生命(いのち)の谺(こだま) 川端康成と「特攻」 多胡吉郎(たご・きちろう)著

[レビュアー] 平山周吉(雑文家)

◆読み方変わる衝撃力

 本書の表紙カバーに写るのは、ノーベル賞作家・川端康成の戦争中の姿である。軍帽をかぶってはいるものの、とてもお役に立ちそうもない。敗戦を目前にした昭和二十(一九四五)年四月、四十五歳の川端は、海軍報道班員として鹿児島県の鹿屋(かのや)航空基地へと派遣された。

 一カ月間の滞在で、川端は数多(あまた)の特攻機を見送り、最後の通信が途切れる音を地下壕(ごう)の電信室で聞くことになる。蒲柳(ほりゅう)、病弱な川端にとって、初めての従軍は、過酷な戦争体験であった。しかし、川端はこの一カ月間をわずかな文章に残しただけだった。

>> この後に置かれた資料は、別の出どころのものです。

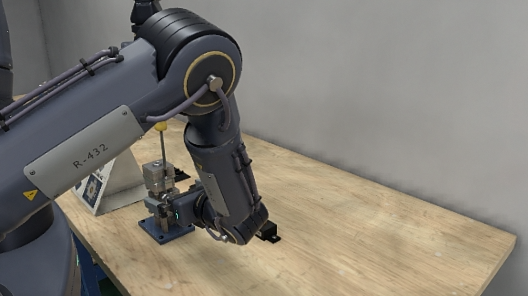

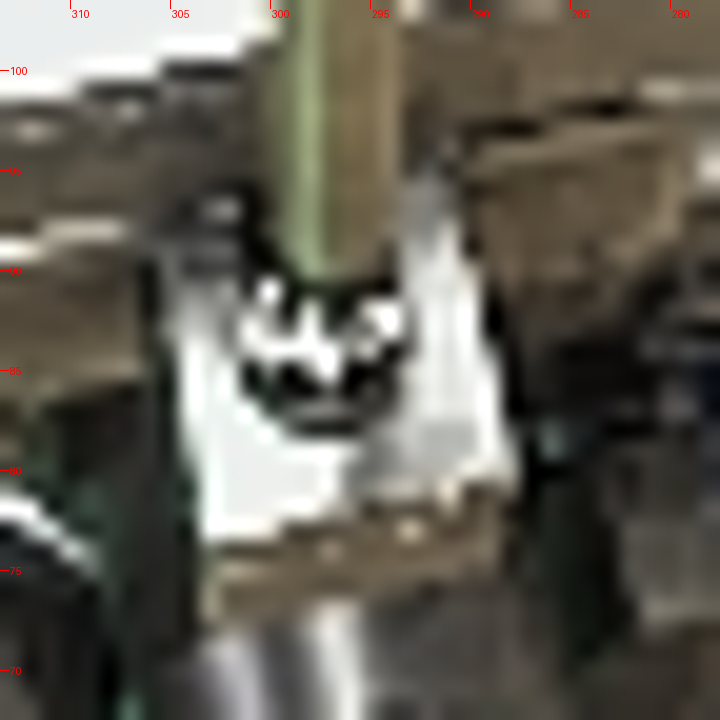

 著者の多胡吉郎は、最小限の手がかりから、川端と特攻隊員との、交流を調べあげる。もともとの連載が鹿屋市の同人誌『火山地帯』だったので、地の利は得ている。その徹底ぶりは自ら「現時点で接触可能な資料としては、尽くした」という著者自身の感懐の通りで、執念をさえ感じさせる。

 川端の滞在中に特攻出撃は六回、百七十二人の特攻隊員が散華した。「川端はそれだけの数の若者たちが逝くのを見届け、その生命(いのち)の残影を背負うことになった」。川端がエッセイの中で回想した何人かの特攻隊員を著者は特定していく。回想や記録、本人の日記や遺族の証言によって、「特攻」の実像にも肉薄する。

 本書後半は、川端文学の中に特攻体験の痕跡を探していく作業となる。傑作短編「生命(いのち)の樹」、長編『虹いくたび』(新潮文庫)に描かれるエピソードが、彼ら特攻隊員との交流をヒントに作られていたことがわかってくる。それどころか、戦後になっての『雪国』の改稿、川端文学全体への「特攻」の影響も視野に入ってくる。

 本書の出現で川端文学の読み方は変わるだろう。それだけの衝撃力を秘めている本だ。しかも川端と特攻隊員の関係は主と従ではない。どちらもが主で、同じ重みを持つ。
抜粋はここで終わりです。